Als er gezegd wordt dat we meer klantgericht moeten zijn, horen mensen niet ‘we’, maar ‘jullie’ en interpreteren ze dit niet zelden als een persoonlijk verwijt dat ze egoïstisch zijn. Zij ervaren het als een aanval op hun integriteit, wat begrijpelijk is als er in termen van ‘moeten’ gesproken wordt. Daar is begrijpelijkerwijs weerstand tegen. Vandaar dat klantgerichtheid zelden een goed thema is om een kwaliteitsprogramma mee te starten. Het is bijna altijd reactief van aard en weg zijn inspiratie en inzet.
Tot slot
Er zullen altijd regels en procedures nodig zijn om als organisatie goed te kunnen opereren. Deze regels zullen vooral gericht zijn op het waarborgen van ‘kwaliteit die moet’ en dienen tot een minimum beperkt te blijven. Als een kwaliteitsprogramma integraal wordt opgezet, zal men gaan werken aan het formuleren van kwaliteitsnormen vanuit de wens om de onderlinge verbindingen goed te onderhouden. Dan komen de normen van binnenuit en zullen ze ook nageleefd worden – of aangepast worden als ze niet meer relevant zijn.
Literatuur
Wilber, Ken, The Marriage of Sense and Soul, 2001, Gateway, ISBN0-7171-3235-8.

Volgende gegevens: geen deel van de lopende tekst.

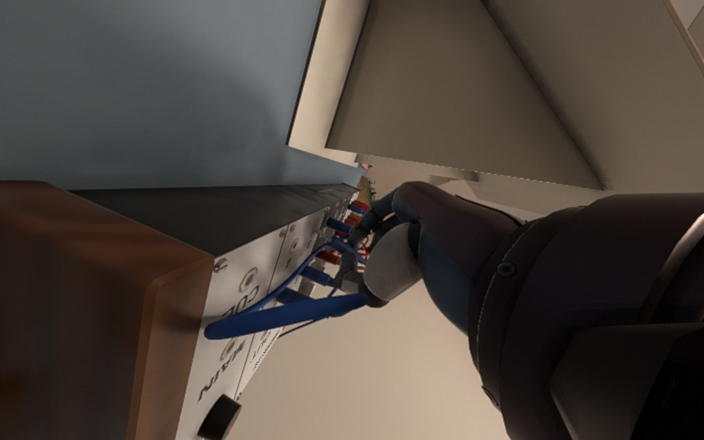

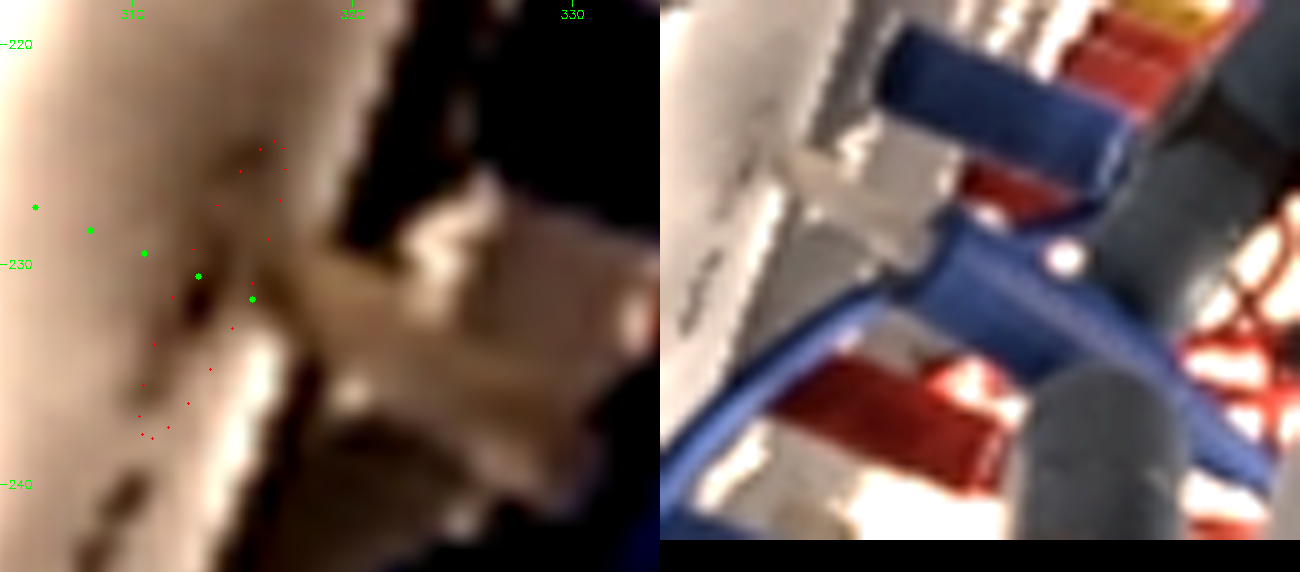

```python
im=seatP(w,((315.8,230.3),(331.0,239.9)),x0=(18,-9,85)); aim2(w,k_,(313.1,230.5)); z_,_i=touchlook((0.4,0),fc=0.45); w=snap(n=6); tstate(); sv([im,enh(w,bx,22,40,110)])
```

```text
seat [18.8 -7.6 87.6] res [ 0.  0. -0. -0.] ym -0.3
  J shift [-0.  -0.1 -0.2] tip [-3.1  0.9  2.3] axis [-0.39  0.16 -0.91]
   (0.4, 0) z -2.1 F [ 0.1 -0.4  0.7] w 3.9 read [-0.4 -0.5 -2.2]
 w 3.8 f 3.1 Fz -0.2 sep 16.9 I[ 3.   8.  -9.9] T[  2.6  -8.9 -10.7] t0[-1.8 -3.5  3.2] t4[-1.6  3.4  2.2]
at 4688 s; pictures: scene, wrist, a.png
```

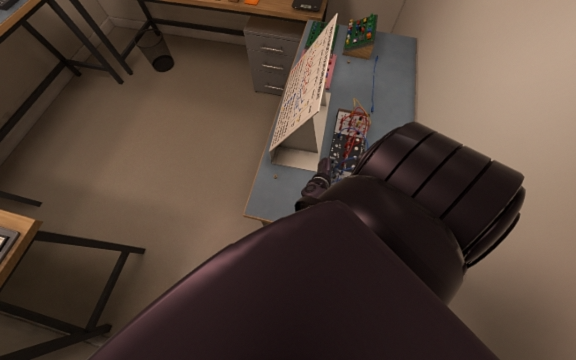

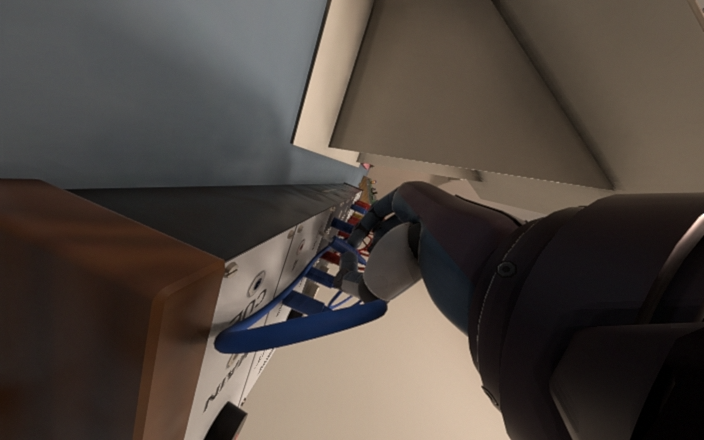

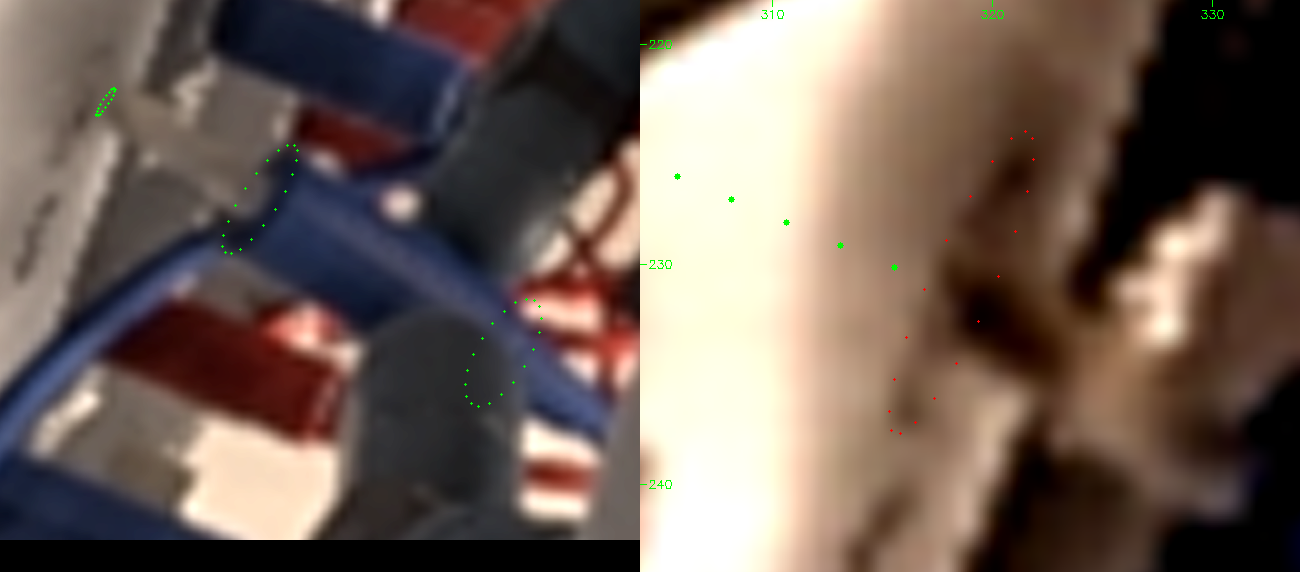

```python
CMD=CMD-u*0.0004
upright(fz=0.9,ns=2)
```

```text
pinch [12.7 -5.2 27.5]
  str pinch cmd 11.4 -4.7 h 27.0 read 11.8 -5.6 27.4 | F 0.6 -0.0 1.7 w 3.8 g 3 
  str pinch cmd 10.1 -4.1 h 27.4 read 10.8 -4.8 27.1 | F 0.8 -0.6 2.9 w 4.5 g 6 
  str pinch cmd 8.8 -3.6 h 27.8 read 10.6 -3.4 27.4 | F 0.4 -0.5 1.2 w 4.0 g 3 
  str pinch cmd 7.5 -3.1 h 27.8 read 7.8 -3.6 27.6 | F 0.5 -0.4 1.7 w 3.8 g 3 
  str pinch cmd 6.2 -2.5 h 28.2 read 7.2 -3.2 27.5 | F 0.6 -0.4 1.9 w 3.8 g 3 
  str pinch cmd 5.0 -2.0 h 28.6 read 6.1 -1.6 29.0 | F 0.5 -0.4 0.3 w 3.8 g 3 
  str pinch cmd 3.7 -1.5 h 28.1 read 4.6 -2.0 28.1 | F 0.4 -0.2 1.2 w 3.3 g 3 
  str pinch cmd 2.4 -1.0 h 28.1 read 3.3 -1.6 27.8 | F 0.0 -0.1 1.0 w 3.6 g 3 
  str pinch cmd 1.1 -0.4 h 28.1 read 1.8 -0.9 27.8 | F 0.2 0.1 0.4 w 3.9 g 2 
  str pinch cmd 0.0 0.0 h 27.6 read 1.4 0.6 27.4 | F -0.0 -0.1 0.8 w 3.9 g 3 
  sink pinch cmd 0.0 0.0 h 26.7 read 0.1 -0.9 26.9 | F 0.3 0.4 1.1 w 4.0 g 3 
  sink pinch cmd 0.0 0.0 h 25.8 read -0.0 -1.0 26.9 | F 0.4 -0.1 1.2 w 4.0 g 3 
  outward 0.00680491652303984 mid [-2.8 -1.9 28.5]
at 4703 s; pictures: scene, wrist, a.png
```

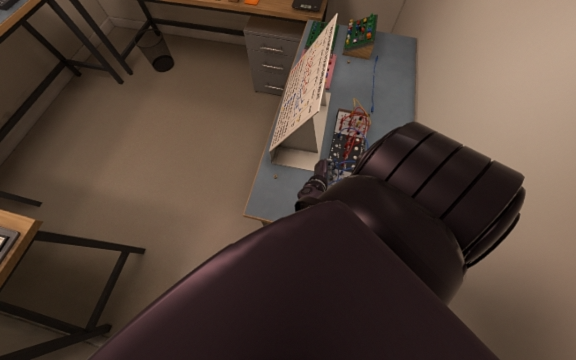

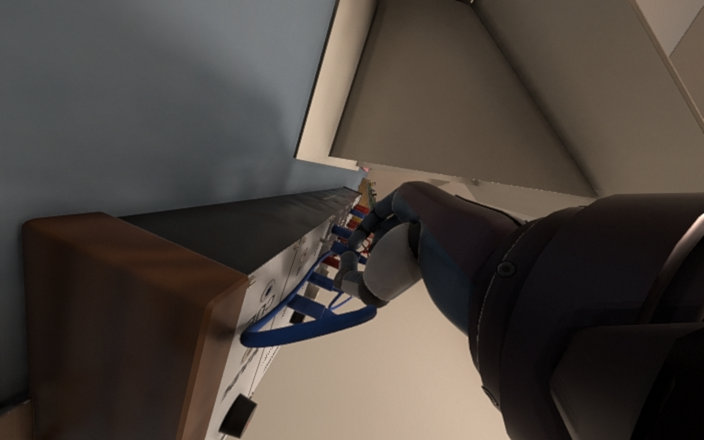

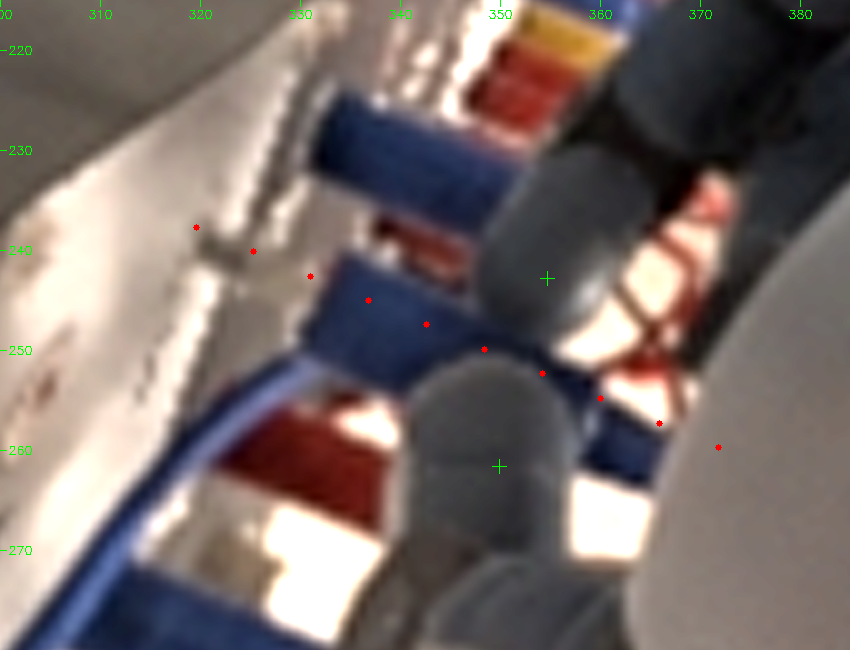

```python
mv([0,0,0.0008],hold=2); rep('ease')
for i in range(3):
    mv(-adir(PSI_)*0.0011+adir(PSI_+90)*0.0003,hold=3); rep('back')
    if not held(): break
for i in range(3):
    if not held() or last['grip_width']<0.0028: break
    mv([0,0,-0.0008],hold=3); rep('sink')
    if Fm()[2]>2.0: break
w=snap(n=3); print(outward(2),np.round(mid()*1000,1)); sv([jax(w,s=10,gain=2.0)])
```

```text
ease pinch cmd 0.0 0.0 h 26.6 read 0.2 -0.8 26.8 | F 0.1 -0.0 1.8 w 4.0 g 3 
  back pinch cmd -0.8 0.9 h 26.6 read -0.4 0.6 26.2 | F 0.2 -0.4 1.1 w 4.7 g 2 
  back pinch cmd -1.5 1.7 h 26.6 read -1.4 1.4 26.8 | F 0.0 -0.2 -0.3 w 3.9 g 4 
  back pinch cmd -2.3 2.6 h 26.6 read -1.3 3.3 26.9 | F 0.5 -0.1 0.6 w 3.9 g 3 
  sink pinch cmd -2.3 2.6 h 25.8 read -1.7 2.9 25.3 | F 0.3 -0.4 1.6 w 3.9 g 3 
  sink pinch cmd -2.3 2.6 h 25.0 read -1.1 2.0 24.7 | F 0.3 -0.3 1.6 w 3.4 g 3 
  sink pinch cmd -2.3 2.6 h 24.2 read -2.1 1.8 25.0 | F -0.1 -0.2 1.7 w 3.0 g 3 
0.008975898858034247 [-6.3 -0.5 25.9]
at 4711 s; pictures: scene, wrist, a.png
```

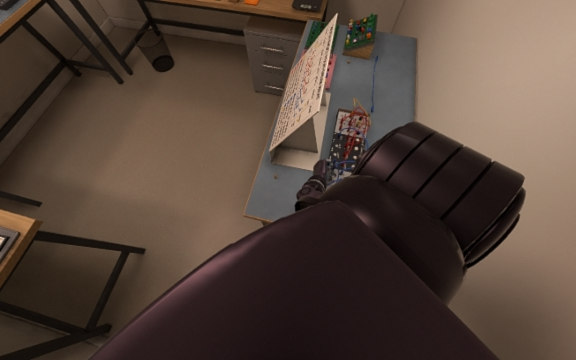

Dit artikel is ontleend aan het boek: Inspiratie en Inzet in Organisaties, door Daniel Ofman, Uitgeverij Servire, ISBN 978-9021556611.
Daniel Ofman is oprichter van Core Quality International, een organisatieontwikkelingbureau dat zich bezig wil houden met zaken die de kern raken. Hij werd bekend door zijn bestseller ‘Bezieling en Kwaliteit in Organisaties’ (1992) waarin hij voor het eerst het kernkwadrant® introduceerde. www.corequality.eu.
Dossier Kritische Kwaliteitskunde
De titel van Daniël Ofmans bijdrage aan deze rubriek zet aan tot denken én speculeren.
Meer dan twintig jaar geleden bracht hij al ‘kwaliteit’ in verband met ‘liefde’, een begrip dat tot dan toe geen plaats had in het kwaliteitskundig jargon. En tot op heden eigenlijk nog steeds niet heeft.
Het Handboek Integrale Kwaliteitszorg vermeldt het slechts op één plaats (6.11.17 Trefwoorden) en brengt het maar in één verband: ‘Liefde voor het vak (leiderschap)’.
Als we mogen afgaan op meer bronnen, bijvoorbeeld de 63 bijdragen uit de bundel Perspectieven op kwaliteit, valt te verwachten dat na een (bloei)periode van ‘eisen’ en ‘normen’ een tijd aanbreekt waarin ook aandacht uitgaat naar ‘waarden’ en ‘deugden’, waaronder dus ook ‘liefde’.
Elke uitspraak over de mate waarin dit gaat gebeuren en in welke vorm, is speculatief. De vraag wordt echter actueel of, en zo ja hoe, ‘liefde’ een plaats krijgt in de aanrollende golf van persoonscertificatie. Kwaliteit is mensenwerk, toch? Al dan niet liefdevol.
Dossierhouder: Huub Vinkenburg
(huub.vinkenburg@hetnet.nl)
In minder dan 50 woorden
– In het Dossier Kritische kwaliteitskunde onderzoeken verschillende auteurs de essenties van kwaliteitskunde.
-Volgens Daniel Ofman draait kwaliteit om drie thema’s: waarheid, juistheid en schoonheid. Oftewel: Het, Wij en Ik.
– Alleen als deze drie thema’s integraal benaderd worden, bereik je kwaliteit.
Dit artikel verscheen in Sigma 4, september 2015.